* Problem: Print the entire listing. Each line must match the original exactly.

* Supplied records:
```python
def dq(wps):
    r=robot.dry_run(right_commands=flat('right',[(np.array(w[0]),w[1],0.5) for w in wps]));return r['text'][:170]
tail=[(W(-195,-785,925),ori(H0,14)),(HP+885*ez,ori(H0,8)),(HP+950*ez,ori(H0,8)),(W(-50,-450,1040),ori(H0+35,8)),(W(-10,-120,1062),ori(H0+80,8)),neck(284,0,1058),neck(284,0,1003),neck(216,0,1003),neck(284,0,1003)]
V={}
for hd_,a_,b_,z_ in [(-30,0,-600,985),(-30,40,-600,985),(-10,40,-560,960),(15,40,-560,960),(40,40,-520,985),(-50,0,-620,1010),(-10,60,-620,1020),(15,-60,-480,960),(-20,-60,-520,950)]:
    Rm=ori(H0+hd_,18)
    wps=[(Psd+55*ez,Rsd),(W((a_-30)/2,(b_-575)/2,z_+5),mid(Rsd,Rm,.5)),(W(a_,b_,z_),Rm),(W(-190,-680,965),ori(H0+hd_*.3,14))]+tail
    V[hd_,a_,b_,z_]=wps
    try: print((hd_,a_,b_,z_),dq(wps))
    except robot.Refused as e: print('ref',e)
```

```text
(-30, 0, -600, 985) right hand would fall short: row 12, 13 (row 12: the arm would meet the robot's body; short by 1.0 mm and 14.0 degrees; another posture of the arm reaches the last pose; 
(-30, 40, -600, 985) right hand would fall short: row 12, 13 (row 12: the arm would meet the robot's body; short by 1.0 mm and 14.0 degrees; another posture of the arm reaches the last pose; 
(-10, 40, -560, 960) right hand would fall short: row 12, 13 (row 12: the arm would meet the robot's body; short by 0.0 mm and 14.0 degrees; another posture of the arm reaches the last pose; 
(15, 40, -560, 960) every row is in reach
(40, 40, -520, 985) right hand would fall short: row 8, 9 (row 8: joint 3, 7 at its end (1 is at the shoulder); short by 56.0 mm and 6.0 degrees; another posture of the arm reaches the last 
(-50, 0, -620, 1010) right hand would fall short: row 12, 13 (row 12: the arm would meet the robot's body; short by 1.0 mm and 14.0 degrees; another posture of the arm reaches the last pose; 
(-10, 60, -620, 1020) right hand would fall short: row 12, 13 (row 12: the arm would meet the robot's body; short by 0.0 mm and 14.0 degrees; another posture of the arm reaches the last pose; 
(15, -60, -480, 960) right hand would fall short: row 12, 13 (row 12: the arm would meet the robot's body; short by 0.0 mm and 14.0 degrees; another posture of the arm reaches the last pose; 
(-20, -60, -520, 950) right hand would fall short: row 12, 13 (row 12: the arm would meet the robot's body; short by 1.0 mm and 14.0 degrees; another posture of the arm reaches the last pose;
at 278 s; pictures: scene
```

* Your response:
```python
def dq(wps):
    r=robot.dry_run(right_commands=flat('right',[(np.array(w[0]),w[1],0.5) for w in wps]));return r['text'][:170]
tail=[(W(-195,-785,925),ori(H0,14)),(HP+885*ez,ori(H0,8)),(HP+950*ez,ori(H0,8)),(W(-50,-450,1040),ori(H0+35,8)),(W(-10,-120,1062),ori(H0+80,8)),neck(284,0,1058),neck(284,0,1003),neck(216,0,1003),neck(284,0,1003)]
V={}
for hd_,a_,b_,z_ in [(-30,0,-600,985),(-30,40,-600,985),(-10,40,-560,960),(15,40,-560,960),(40,40,-520,985),(-50,0,-620,1010),(-10,60,-620,1020),(15,-60,-480,960),(-20,-60,-520,950)]:
    Rm=ori(H0+hd_,18)
    wps=[(Psd+55*ez,Rsd),(W((a_-30)/2,(b_-575)/2,z_+5),mid(Rsd,Rm,.5)),(W(a_,b_,z_),Rm),(W(-190,-680,965),ori(H0+hd_*.3,14))]+tail
    V[hd_,a_,b_,z_]=wps
    try: print((hd_,a_,b_,z_),dq(wps))
    except robot.Refused as e: print('ref',e)
```

```text
(-30, 0, -600, 985) right hand would fall short: row 12, 13 (row 12: the arm would meet the robot's body; short by 1.0 mm and 14.0 degrees; another posture of the arm reaches the last pose; 
(-30, 40, -600, 985) right hand would fall short: row 12, 13 (row 12: the arm would meet the robot's body; short by 1.0 mm and 14.0 degrees; another posture of the arm reaches the last pose; 
(-10, 40, -560, 960) right hand would fall short: row 12, 13 (row 12: the arm would meet the robot's body; short by 0.0 mm and 14.0 degrees; another posture of the arm reaches the last pose; 
(15, 40, -560, 960) every row is in reach
(40, 40, -520, 985) right hand would fall short: row 8, 9 (row 8: joint 3, 7 at its end (1 is at the shoulder); short by 56.0 mm and 6.0 degrees; another posture of the arm reaches the last 
(-50, 0, -620, 1010) right hand would fall short: row 12, 13 (row 12: the arm would meet the robot's body; short by 1.0 mm and 14.0 degrees; another posture of the arm reaches the last pose; 
(-10, 60, -620, 1020) right hand would fall short: row 12, 13 (row 12: the arm would meet the robot's body; short by 0.0 mm and 14.0 degrees; another posture of the arm reaches the last pose; 
(15, -60, -480, 960) right hand would fall short: row 12, 13 (row 12: the arm would meet the robot's body; short by 0.0 mm and 14.0 degrees; another posture of the arm reaches the last pose; 
(-20, -60, -520, 950) right hand would fall short: row 12, 13 (row 12: the arm would meet the robot's body; short by 1.0 mm and 14.0 degrees; another posture of the arm reaches the last pose;
at 278 s; pictures: scene
```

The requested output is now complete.